To indicate a class is abstract, add the constraint {abstract}.

Aggregation and composition

  • Aggregation is a whole-part association
  • In UML, a diamond is put on the "whole" end of the whole-part
  • If the diamond is filled in, it is furthermore a composition: the parts are integral components of the whole, and when the whole dies the parts die too.
  • It can be difficult to distinguish aggregation from composition; don't get too tied up about it.

Use-case Diagrams

Readings: Fowler Chapter 9, HFOOA&D pp.296-297; Ambler

  • Use-case diagrams are useful early on: they clarify who will be involved in what use-cases. See HFOOA&D pp.296-297 for a good example.
  • If there are not many distinct actors involved in an application, use-case diagrams are not very helpful.

Sequence Diagrams

Readings: Fowler Ch. 4, HFOOA&D p.567; Ambler

  • Sequence, object collaboration, and activity diagrams are designed to show dynamic activites, unlike static class diagrams
  • Sequence diagrams are arguably the most useful of the three
  • They are particularly good at the design phase for cutting through the fuzziness in use-cases: draw a sequence diagram for the use-case

Activity Diagrams

Readings: Fowler Ch. 11; Ambler

  • A dynamic form of diagram
  • The only form of UML diagram that isn't strongly object-based
  • Designed to show activites without assigning them to objects yet
  • Useful for early specification of use-cases, in requrements

Package, Component and deployment diagrams

Readings: Fowler Chapter 7,8,14; Ambler Package; Ambler Component; Ambler Deployment

  • Package diagrams are simple variations on class diagrams to show packages and their relationships
  • Component diagrams are used in large pieces of software to show the components and how they are related
  • Deployment diagrams are for distributed systems to show the different nodes and how connected
  • None of these diagrams are very useful for appplications with just 1-2 packages/components/deployment nodes.

Object Diagrams

Readings: Fowler Ch. 6; Ambler

These diagrams are very simple, they just show a snapshot of the object heap at runtime.

Communication Diagrams

Readings: Fowler Ch 12; Ambler

  • Sequence diagrams are generally the best for showing object-centric interactions
  • For some cases, communication diagrams also can be useful
  • Communication diagrams also show the static interrelation of objects (good), but don't illustrate the temporal aspect as well as sequence diagrams (bad).

State Machine Diagrams

Readings: Fowler Ch. 10; HFOOA&D p.568-569; Ambler, Ambler style guide

State diagrams are just fancy finite automata: each node is a different state, and edges indicate dynamic transitions from state to state.

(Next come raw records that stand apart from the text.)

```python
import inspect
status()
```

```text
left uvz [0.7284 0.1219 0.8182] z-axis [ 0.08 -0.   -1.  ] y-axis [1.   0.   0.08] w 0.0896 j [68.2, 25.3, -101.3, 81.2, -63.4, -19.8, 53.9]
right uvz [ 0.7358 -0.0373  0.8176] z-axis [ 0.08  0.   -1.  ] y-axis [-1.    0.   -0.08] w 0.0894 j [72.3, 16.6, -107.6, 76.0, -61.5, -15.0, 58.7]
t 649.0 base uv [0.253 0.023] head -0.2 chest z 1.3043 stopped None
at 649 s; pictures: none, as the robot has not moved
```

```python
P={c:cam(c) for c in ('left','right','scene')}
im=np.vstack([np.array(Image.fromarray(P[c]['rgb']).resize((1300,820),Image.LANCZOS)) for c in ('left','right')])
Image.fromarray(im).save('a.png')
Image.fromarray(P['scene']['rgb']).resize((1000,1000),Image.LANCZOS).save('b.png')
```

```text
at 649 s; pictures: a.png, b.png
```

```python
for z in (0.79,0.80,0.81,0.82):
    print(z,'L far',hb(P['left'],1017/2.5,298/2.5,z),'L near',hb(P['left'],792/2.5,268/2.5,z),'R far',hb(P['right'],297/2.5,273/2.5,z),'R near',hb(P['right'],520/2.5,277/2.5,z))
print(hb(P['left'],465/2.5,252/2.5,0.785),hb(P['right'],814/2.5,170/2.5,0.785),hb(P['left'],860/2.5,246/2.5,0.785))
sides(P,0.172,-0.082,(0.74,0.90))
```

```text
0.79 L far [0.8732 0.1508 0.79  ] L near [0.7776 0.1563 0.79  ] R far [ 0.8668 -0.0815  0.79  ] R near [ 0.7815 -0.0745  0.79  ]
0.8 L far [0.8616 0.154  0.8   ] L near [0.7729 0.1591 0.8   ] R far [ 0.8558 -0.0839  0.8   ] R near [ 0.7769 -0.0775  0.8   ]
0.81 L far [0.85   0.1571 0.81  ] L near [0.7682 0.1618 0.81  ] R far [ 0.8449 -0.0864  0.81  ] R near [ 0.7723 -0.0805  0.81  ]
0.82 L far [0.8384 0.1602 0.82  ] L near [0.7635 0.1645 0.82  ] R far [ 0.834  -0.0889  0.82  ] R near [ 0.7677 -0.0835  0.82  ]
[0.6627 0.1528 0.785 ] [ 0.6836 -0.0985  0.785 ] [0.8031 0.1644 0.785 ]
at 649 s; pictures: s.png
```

When to use state diagrams?

State structure can be an important dimension of some designs

  • Consider states that classes may be in; For instance, an invoice is in one of the following states: just created: pending, scheduled, overdue, closed.
  • A sign that an object has state: some messages only work some of the time (in certain states only).
  • Some systems have no interesting stateful classes. Don't focus on state structure if there are only two states.
  • But, recognizing them when they exist is critical, and a UML state diagram will be helpful.